Мой отец превращается в затравленного прессой человека, запертого в доме Барфусов. Из этого следует, что они с Ширли пьют пиво и болтают обо всем, не причиняющем им боли. Это приводит к тому, что по большей части он рассказывает о своем детстве. И в какой-то момент он пытается рассмешить ее рассказами о своих детских приключениях. Даже он, когда она впервые отзывается на его рассказ смехом, понимает, что эта неожиданная близость — безумие, что то, во что превращается его исполнение приговора, ведет туда, куда он никак не может себе позволить зайти.
Смех. Что дальше?
Он подливает обоим пива. Он страшится ее смеха и жаждет его. Боится настолько, что зажмуривается, когда тот прорывается наружу, и жаждет настолько, что продолжает рассказывать ей об идиоте-мальчишке, стоящем одной ногой на восточном скате крыши из гофрированной жести, а другой — на западном скате крыши из гофрированной жести, с велосипедным насосом, которым он размахивает на манер аукционного молотка, будто бы продавая дом соседским мальчишкам. О том, как те делают заявки в виде «Дурак чертов!» или «Прыгай!», и о том, в какую кашу превращается торг за эту замечательную недвижимость, когда он принимает с одной стороны заявку в виде «Дурак чертов!» от Джимми Каттера, а с другой — заявку в виде «Прыгай!» от Глена Маскелла. Как соперничающие стороны подкрепляют свои права на собственность, швыряясь щебенкой, отчего он кубарем катится по западному скату крыши из гофрированной жести прямо в заросли рододендрона. И первое, что говорит ему Джимми Каттер, обежавши дом и обнаружив его лежащим живым в клумбе, это: «Ты испортил мой сад», на что Глен Маскелл, поспевший прямо за ним, возражает: «Нет, мой».
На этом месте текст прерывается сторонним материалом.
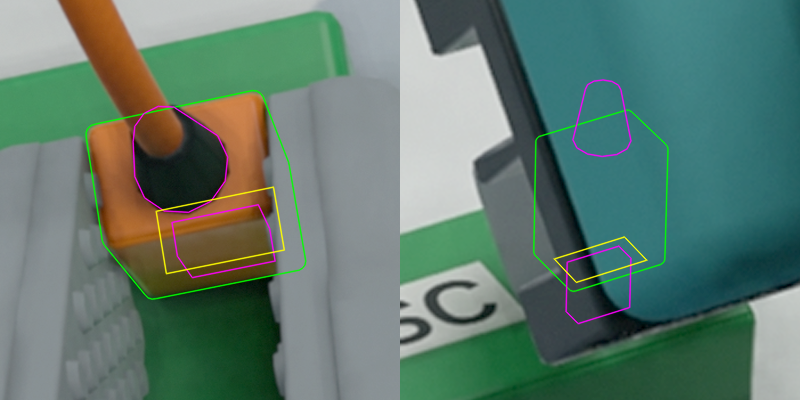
Ширли Барфус снова смеется, и он протягивает руку и дотрагивается указательным пальцем до ее скулы, ибо смех — один из инструментов похоти. И он использовал этого мальчишку-аукционера для того, чтобы вызвать этот смех, так что считает этот смех своим — настолько своим, что его можно потрогать пальцем.
Потом они переходят к сексу. К тому, чего можно было ожидать от мужчины и женщины, запертых в доме с пивом, смехом и цикадами, стрекочущими на жаре за окном. Сначала прямо здесь, среди кружков от пролитого кофе на полу. Потом по всему стандартному миссионерскому дому с двумя спальнями. Из чего отец делает вывод, что он исполняет обязанности мужчины в доме более полно и исчерпывающе, чем это имел в виду магистрат Дик Кертайн.